So often I don’t know how to start writing. Especially on happy mornings like the one I’m living right now. The girls don’t have school and I laughed when Chris tried to wake us all up. I loved his befuddlement, the way he called out, “Are you up yet?”
Even though we’ve been talking about this long block of hours (5 days!) we have off from school, it didn’t seep fully into his brain. While I poured coffee, I asked if all of us staying up late didn’t clue him in. Yes, he thought it weird, but not weird enough not to flash the hall lights on in hopes of rousing KK and Annie out of bed.
How to write of such simple joys when yesterday small griefs called to me again and again? Why did the past peck at me then? Every old grief felt like a paper-cut on my slowly leaking but still beating heart. I typed to a friend. “My heart actually hurts today.”
At dinner Chris read my horoscope to see if the cause could be attributed to star alignment. Yes! My day was a 4! No wonder I found myself telling my husband about pictures of high school friends vacationing together celebrating 35 years of friendship.
“Why am I not celebrating 35 years of friendship?” I asked.
“Why do they need to post it on Facebook?” asked Chris.
Why do I need to keep looking at Facebook on days that I know I shouldn’t be on Facebook? I wish I had replied with this Rumi quote to him, “If you are irritated by every rub, how will your mirror be polished?”
Yesterday I was irritated by every rub but by bedtime my mirror felt newly polished. It was fine and good to fall down the Fear of Missing Out (FOMO!) rabbit hole as darkness played at the edges of our living room. We talked of how I’ve always dreamed of belonging to some larger friendship group, to post those pictures on my Facebook wall. To write on my blog, “I spent the weekend with my oldest friends. We learned to crawl together and on the shores of Lake Tahoe we talked about our teens!”

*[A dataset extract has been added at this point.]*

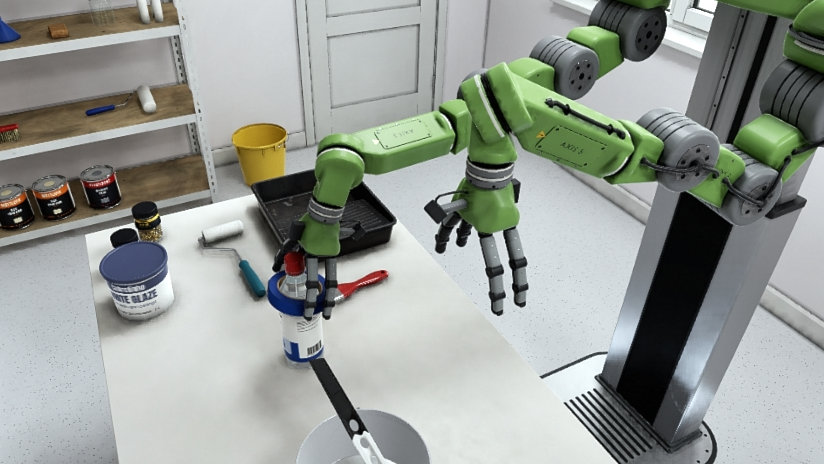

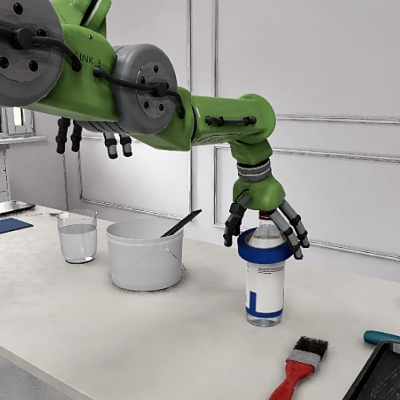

Although I dream the dream of a sorority of sisters that I call on from every past decade of my life, the truth is something I actually have to dig for. My husband points out I’ve worked hard to find like-minded people to call my friends. I agree that I have and I’ve learned I love quiet nights out or in with one or two or five friends. Sometimes I love to dance at a large party, but really, I don’t love this very often.
I point out how often I’ve been wrong about friendships, though. How they’ve dissolved before my eyes, never for lack of trying to make circles out of squares. How the idea of friendships running their course always breaks my heart in two. And Chris is there to help me make that list of all the people I call friend as I try to put two pieces of heart back together again in one flawed, paper-cut-ridden heart.
Good lorsh, this is why I’m a list maker. As soon as Chris asks me to note all the people who love me that I love back, the bleeding starts to coagulate. And finally I’m noticing how the lamps make circles of light on the now dark walls. Oh, I am home and the house is warm and this man I married carries thread in his pocket to help me stitch myself together again.
Today feels lovely not only because the girls are home from school but because yesterday I dissolved into my red, red heart and really let myself take a good look around.
2 thoughts on “My Bleeding Heart, Examined”
This resonates with me. I’ve let some friendships go over disappointments and the feeling like I was giving more than they were. I was left out of some group celebrations of 40th birthdays this year. I spent mine with Rob, someone who brings me more joy than I would have felt, at this stage in my life, to be included in those events.
I think of several women whose careers I envy, and I realize none of them are in stable relationships. While you might have FOMO over what other people post on FB, they might be envious of something you have too.
Thank you for commenting! And yes, I’m right in that boat with you, lucky my husband is there when I have that FOMO-feeling.